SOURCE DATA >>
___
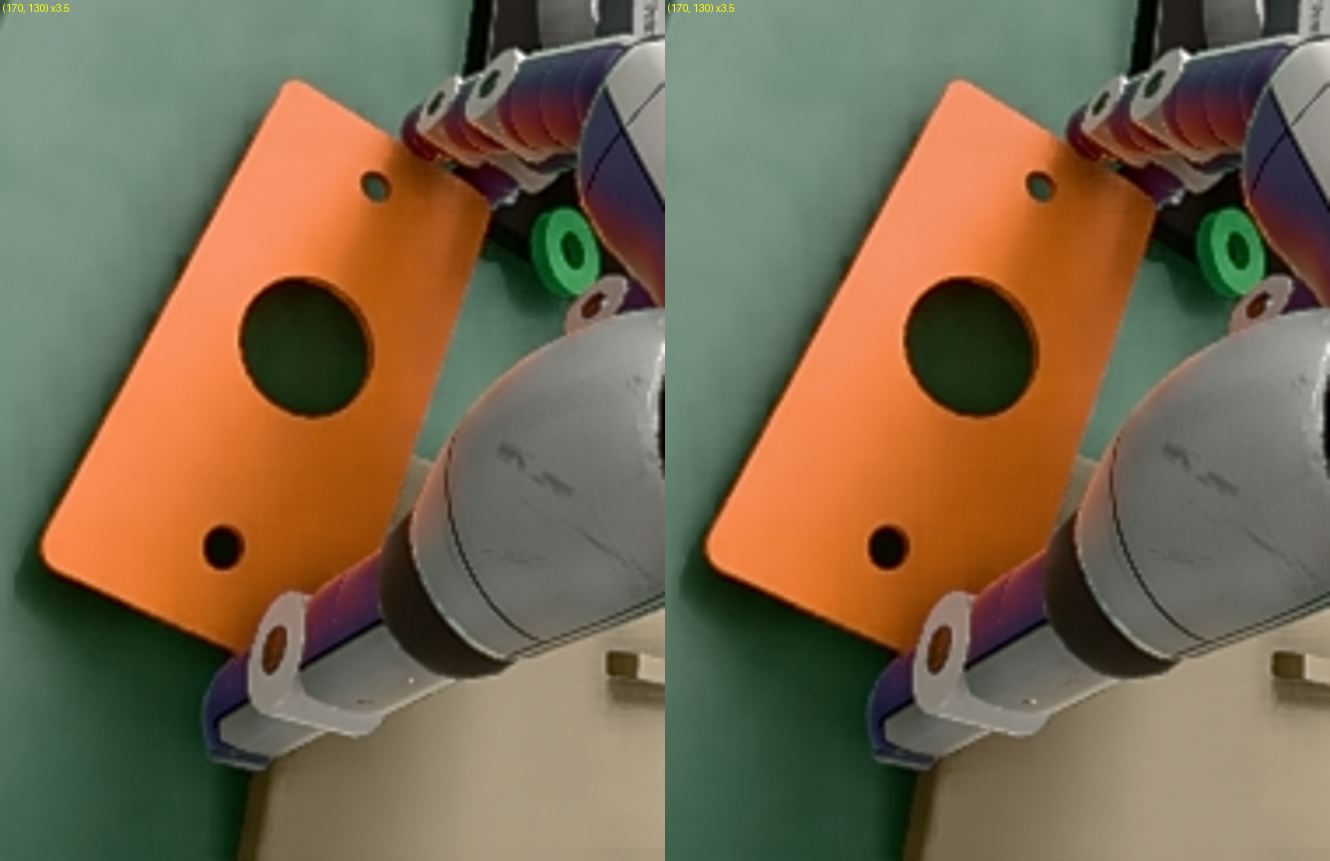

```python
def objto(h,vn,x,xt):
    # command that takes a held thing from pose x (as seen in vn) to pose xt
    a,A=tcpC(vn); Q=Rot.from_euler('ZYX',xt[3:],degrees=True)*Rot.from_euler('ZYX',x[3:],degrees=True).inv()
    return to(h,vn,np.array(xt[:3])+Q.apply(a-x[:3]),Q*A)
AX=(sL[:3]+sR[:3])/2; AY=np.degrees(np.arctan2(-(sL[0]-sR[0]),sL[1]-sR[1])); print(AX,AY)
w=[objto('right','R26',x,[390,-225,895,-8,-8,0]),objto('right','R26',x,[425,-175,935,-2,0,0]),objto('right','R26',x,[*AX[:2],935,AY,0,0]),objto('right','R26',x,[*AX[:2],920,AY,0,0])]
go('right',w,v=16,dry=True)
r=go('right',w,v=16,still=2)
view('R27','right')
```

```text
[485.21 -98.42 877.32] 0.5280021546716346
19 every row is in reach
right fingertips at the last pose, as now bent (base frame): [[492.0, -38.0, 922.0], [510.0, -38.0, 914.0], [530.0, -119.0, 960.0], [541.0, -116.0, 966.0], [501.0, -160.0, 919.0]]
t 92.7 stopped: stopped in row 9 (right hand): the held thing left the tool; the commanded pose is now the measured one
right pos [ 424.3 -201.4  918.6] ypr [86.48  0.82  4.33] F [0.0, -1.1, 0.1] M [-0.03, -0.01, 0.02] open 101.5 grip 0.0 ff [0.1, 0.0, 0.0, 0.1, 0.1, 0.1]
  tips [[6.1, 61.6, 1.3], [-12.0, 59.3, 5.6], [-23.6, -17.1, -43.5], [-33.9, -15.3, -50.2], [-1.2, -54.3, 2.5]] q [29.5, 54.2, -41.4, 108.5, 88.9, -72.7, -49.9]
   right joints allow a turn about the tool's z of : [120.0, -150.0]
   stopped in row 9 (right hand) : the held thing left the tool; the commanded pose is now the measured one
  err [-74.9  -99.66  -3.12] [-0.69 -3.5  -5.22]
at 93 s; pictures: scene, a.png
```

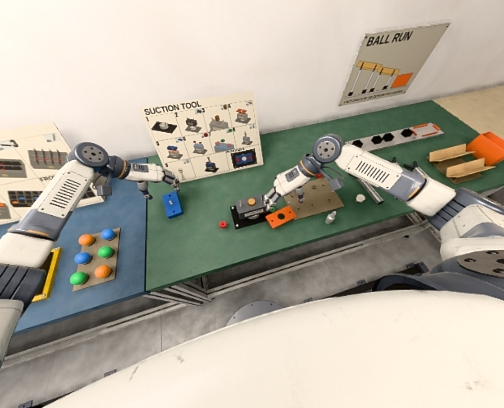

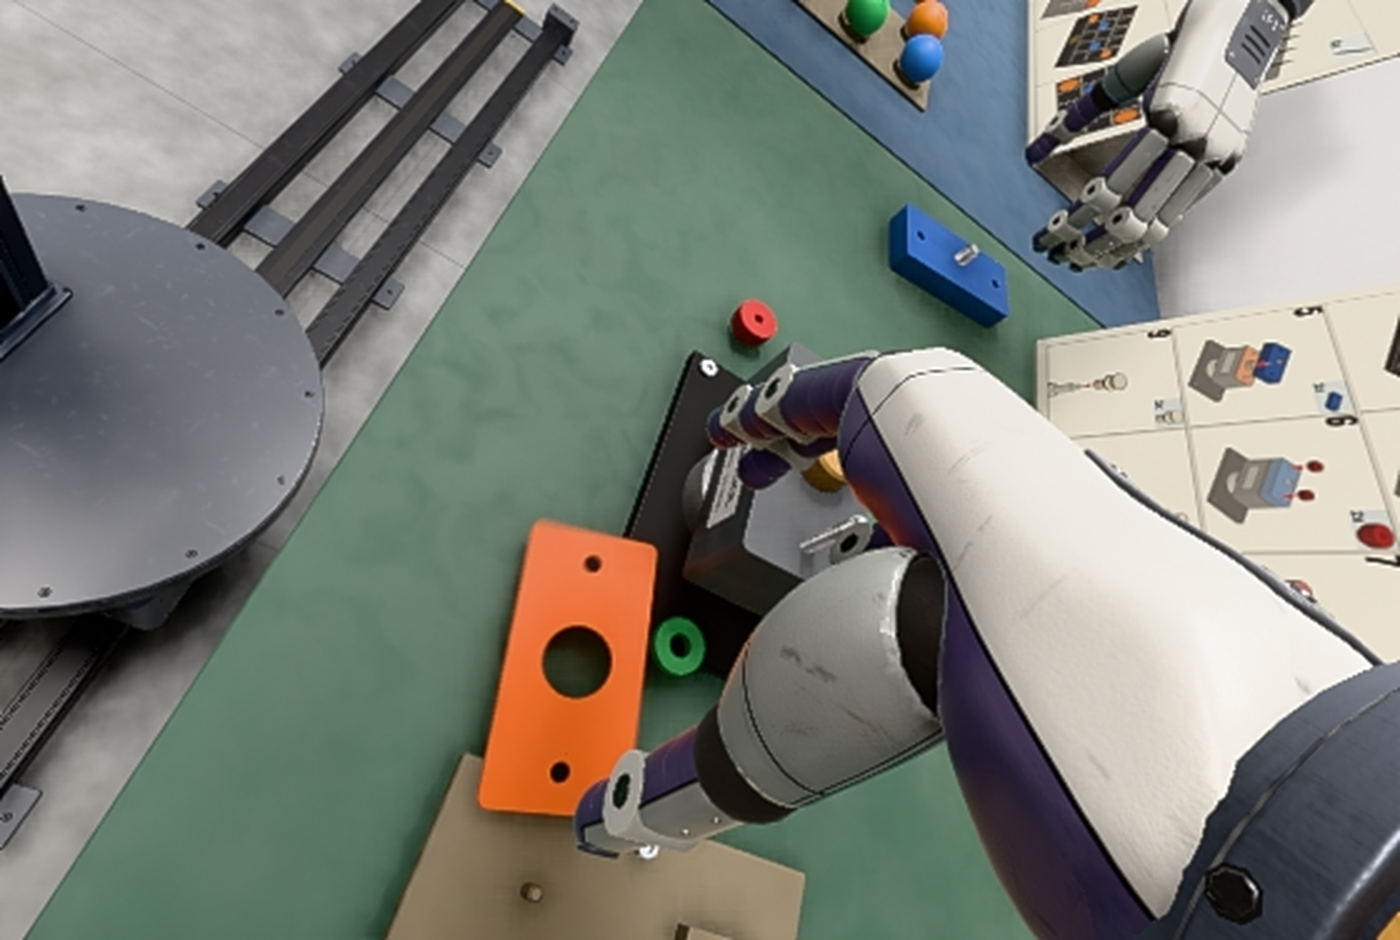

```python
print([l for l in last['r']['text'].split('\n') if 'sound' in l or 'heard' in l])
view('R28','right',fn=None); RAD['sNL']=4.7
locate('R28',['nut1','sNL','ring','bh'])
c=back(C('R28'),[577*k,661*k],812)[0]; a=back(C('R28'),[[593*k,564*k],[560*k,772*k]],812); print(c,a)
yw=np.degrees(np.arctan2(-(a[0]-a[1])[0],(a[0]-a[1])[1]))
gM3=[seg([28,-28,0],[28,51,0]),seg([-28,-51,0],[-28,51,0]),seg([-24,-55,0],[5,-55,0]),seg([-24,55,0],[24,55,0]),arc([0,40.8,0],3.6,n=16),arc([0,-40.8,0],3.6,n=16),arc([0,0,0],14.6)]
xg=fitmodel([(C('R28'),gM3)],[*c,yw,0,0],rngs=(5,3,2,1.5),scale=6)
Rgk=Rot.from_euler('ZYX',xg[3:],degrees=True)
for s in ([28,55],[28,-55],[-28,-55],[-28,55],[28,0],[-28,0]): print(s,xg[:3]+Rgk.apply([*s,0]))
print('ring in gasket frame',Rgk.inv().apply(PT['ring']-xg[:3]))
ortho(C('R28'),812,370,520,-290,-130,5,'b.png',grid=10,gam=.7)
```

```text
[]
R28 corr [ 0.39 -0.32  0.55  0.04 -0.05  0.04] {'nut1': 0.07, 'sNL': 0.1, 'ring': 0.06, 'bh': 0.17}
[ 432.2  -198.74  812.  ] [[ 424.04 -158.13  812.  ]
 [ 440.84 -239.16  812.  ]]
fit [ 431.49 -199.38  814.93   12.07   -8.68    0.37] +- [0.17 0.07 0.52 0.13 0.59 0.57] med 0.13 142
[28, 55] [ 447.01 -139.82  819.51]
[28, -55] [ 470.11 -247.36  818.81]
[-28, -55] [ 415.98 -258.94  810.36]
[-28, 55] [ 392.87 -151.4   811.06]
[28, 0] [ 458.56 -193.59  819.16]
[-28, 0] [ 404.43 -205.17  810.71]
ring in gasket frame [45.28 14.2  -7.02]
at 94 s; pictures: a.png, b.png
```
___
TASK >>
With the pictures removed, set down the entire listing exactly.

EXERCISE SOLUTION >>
```python
def objto(h,vn,x,xt):
    # command that takes a held thing from pose x (as seen in vn) to pose xt
    a,A=tcpC(vn); Q=Rot.from_euler('ZYX',xt[3:],degrees=True)*Rot.from_euler('ZYX',x[3:],degrees=True).inv()
    return to(h,vn,np.array(xt[:3])+Q.apply(a-x[:3]),Q*A)
AX=(sL[:3]+sR[:3])/2; AY=np.degrees(np.arctan2(-(sL[0]-sR[0]),sL[1]-sR[1])); print(AX,AY)
w=[objto('right','R26',x,[390,-225,895,-8,-8,0]),objto('right','R26',x,[425,-175,935,-2,0,0]),objto('right','R26',x,[*AX[:2],935,AY,0,0]),objto('right','R26',x,[*AX[:2],920,AY,0,0])]
go('right',w,v=16,dry=True)
r=go('right',w,v=16,still=2)
view('R27','right')
```

```text
[485.21 -98.42 877.32] 0.5280021546716346
19 every row is in reach
right fingertips at the last pose, as now bent (base frame): [[492.0, -38.0, 922.0], [510.0, -38.0, 914.0], [530.0, -119.0, 960.0], [541.0, -116.0, 966.0], [501.0, -160.0, 919.0]]
t 92.7 stopped: stopped in row 9 (right hand): the held thing left the tool; the commanded pose is now the measured one
right pos [ 424.3 -201.4  918.6] ypr [86.48  0.82  4.33] F [0.0, -1.1, 0.1] M [-0.03, -0.01, 0.02] open 101.5 grip 0.0 ff [0.1, 0.0, 0.0, 0.1, 0.1, 0.1]
  tips [[6.1, 61.6, 1.3], [-12.0, 59.3, 5.6], [-23.6, -17.1, -43.5], [-33.9, -15.3, -50.2], [-1.2, -54.3, 2.5]] q [29.5, 54.2, -41.4, 108.5, 88.9, -72.7, -49.9]
   right joints allow a turn about the tool's z of : [120.0, -150.0]
   stopped in row 9 (right hand) : the held thing left the tool; the commanded pose is now the measured one
  err [-74.9  -99.66  -3.12] [-0.69 -3.5  -5.22]
at 93 s; pictures: scene, a.png
```



```python
print([l for l in last['r']['text'].split('\n') if 'sound' in l or 'heard' in l])
view('R28','right',fn=None); RAD['sNL']=4.7
locate('R28',['nut1','sNL','ring','bh'])
c=back(C('R28'),[577*k,661*k],812)[0]; a=back(C('R28'),[[593*k,564*k],[560*k,772*k]],812); print(c,a)
yw=np.degrees(np.arctan2(-(a[0]-a[1])[0],(a[0]-a[1])[1]))
gM3=[seg([28,-28,0],[28,51,0]),seg([-28,-51,0],[-28,51,0]),seg([-24,-55,0],[5,-55,0]),seg([-24,55,0],[24,55,0]),arc([0,40.8,0],3.6,n=16),arc([0,-40.8,0],3.6,n=16),arc([0,0,0],14.6)]
xg=fitmodel([(C('R28'),gM3)],[*c,yw,0,0],rngs=(5,3,2,1.5),scale=6)
Rgk=Rot.from_euler('ZYX',xg[3:],degrees=True)
for s in ([28,55],[28,-55],[-28,-55],[-28,55],[28,0],[-28,0]): print(s,xg[:3]+Rgk.apply([*s,0]))
print('ring in gasket frame',Rgk.inv().apply(PT['ring']-xg[:3]))
ortho(C('R28'),812,370,520,-290,-130,5,'b.png',grid=10,gam=.7)
```

```text
[]
R28 corr [ 0.39 -0.32  0.55  0.04 -0.05  0.04] {'nut1': 0.07, 'sNL': 0.1, 'ring': 0.06, 'bh': 0.17}
[ 432.2  -198.74  812.  ] [[ 424.04 -158.13  812.  ]
 [ 440.84 -239.16  812.  ]]
fit [ 431.49 -199.38  814.93   12.07   -8.68    0.37] +- [0.17 0.07 0.52 0.13 0.59 0.57] med 0.13 142
[28, 55] [ 447.01 -139.82  819.51]
[28, -55] [ 470.11 -247.36  818.81]
[-28, -55] [ 415.98 -258.94  810.36]
[-28, 55] [ 392.87 -151.4   811.06]
[28, 0] [ 458.56 -193.59  819.16]
[-28, 0] [ 404.43 -205.17  810.71]
ring in gasket frame [45.28 14.2  -7.02]
at 94 s; pictures: a.png, b.png
```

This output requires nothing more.